Furthmyer v. Kansas Department of Revenue

873 P.2d 1365 | Kan. Ct. App. | 1994

19 Kan. App. 2d 591 (1994)
873 P.2d 1365

LARRY L. FURTHMYER, Appellant,
v.
KANSAS DEPARTMENT OF REVENUE, Appellee.

No. 70,093

Court of Appeals of Kansas.

Opinion filed May 13, 1994.

Michael S. Holland, of Russell, for the appellant.

Brian Cox, of the Kansas Department of Revenue, for the appellee.

Before PIERRON, P.J., BRAZIL, J., and JOHN E. SANDERS, District Judge, assigned.

PIERRON, J.:

Larry Furthmyer appeals the trial court's decision affirming the suspension of his driver's license for one year. Although several issues were raised below, on appeal he raises only one issue. He argues there must be a finding the suspendee was operating the vehicle at the time of the offense which forms the basis of the suspension. We agree and reverse and remand.

Rick Harter, a Russell police officer, observed appellant's car stopped very close to a stop sign. After observing the vehicle through a pair of binoculars, Harter approached it to investigate. *592 The front wheels were approximately one foot from the curb. The rear wheels were approximately three feet from the curb. When the officer approached, the vehicle was running and in gear. The appellant was slumped over the wheel, either asleep or passed out, with his hands in his lap and his foot on the brake. A female passenger in the vehicle was also passed out or asleep when the officer approached the car.

Harter finally roused the appellant, who told Harter to go away. Harter instructed him to roll down the window. When he did so, Harter reached into the vehicle, placed it in park, and shut off the motor. Harter smelled alcohol in the vehicle but did not recall that the odor of it came from the appellant. Harter did not conduct field sobriety tests. The appellant was arrested for driving while under the influence and subsequently was given a breath alcohol test. He did not blow a sufficient sample for a valid test. Harter interpreted this as a refusal to take the test and booked the appellant into jail.

The Kansas Department of Revenue (KDR) argues the appellant failed to preserve the issue of whether the hearing officer must find the appellant was driving the car. Issues not raised before the hearing officer may not form the basis of an appeal. Zurawski v. Kansas Dept. of Revenue, 18 Kan. App. 2d 325, 330, 851 P.2d 1385, rev. denied 253 Kan. ___ (July 8, 1993). Routinely, there is no transcript made of these hearings. The parties must rely upon the hearing officer's notes to determine what occurred at the hearing. In this case, the appellant claims he stated to the hearing officer that he wished to preserve all statutory issues for appeal. The hearing officer's notes reflect this statement.

The hearing officer's form contains a section which allows the hearing officer to jot down the evidence supporting each of the statutory factors which must be proved before there can be a suspension. The first section is divided into three parts.

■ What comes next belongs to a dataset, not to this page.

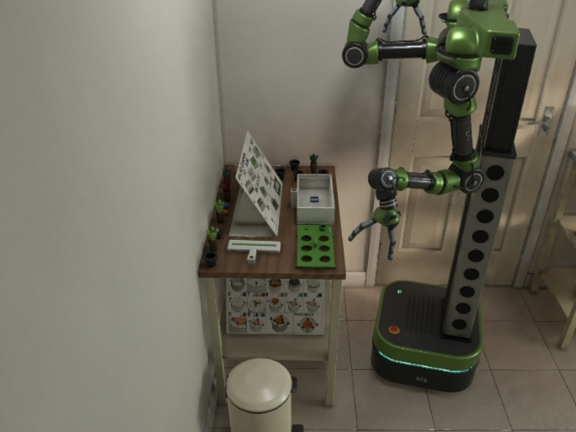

The first section states:

"1. Law enforcement officer(s) had reasonable ground to believe that the respondent was operating or attempting to operate a motor vehicle while under the influence of alcohol, drugs or both."

In the instant case, this area on the officer's note sheet was filled in, which indicates the hearing officer received evidence *593 on this issue. This corroborates the appellant's contention that the issue was raised and preserved. In cases such as these, where the record is produced by the agency, we presume that an indication in the record that all legal issues were raised should be believed. The issue is properly before us.

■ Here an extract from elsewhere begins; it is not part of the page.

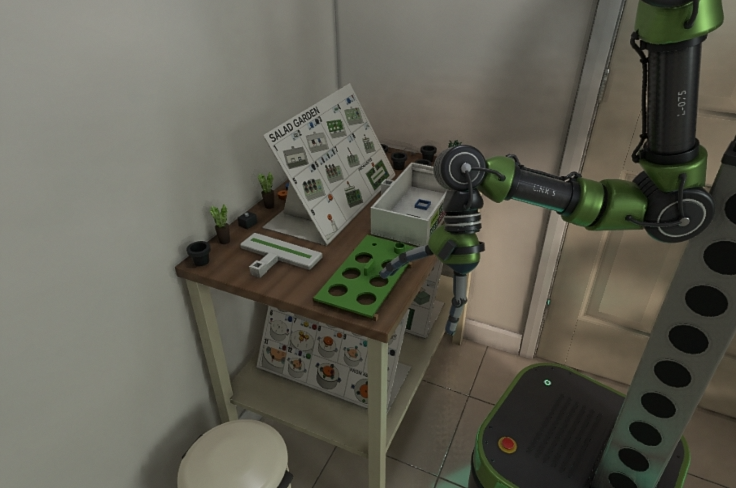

This court must determine whether, in an action to suspend a driver's license pursuant to the implied consent law, K.S.A. 8-1001 et seq., the Kansas Department of Revenue must prove the suspendee was "operating or attempting to operate" a vehicle at the time of the incident giving rise to suspension.

The appellant argues the implied consent law applies only to people operating or attempting to operate a vehicle. Essentially, his position is that without a determination the person was actually operating the vehicle, KDR has no jurisdiction to suspend a license. It appears the appellant is willing to draw a distinction between an officer's right to test an individual, based on the officer's reasonable belief the person was driving, and a suspension based on the test or its refusal when the person can prove he or she was not operating a vehicle. We agree that there is a distinction.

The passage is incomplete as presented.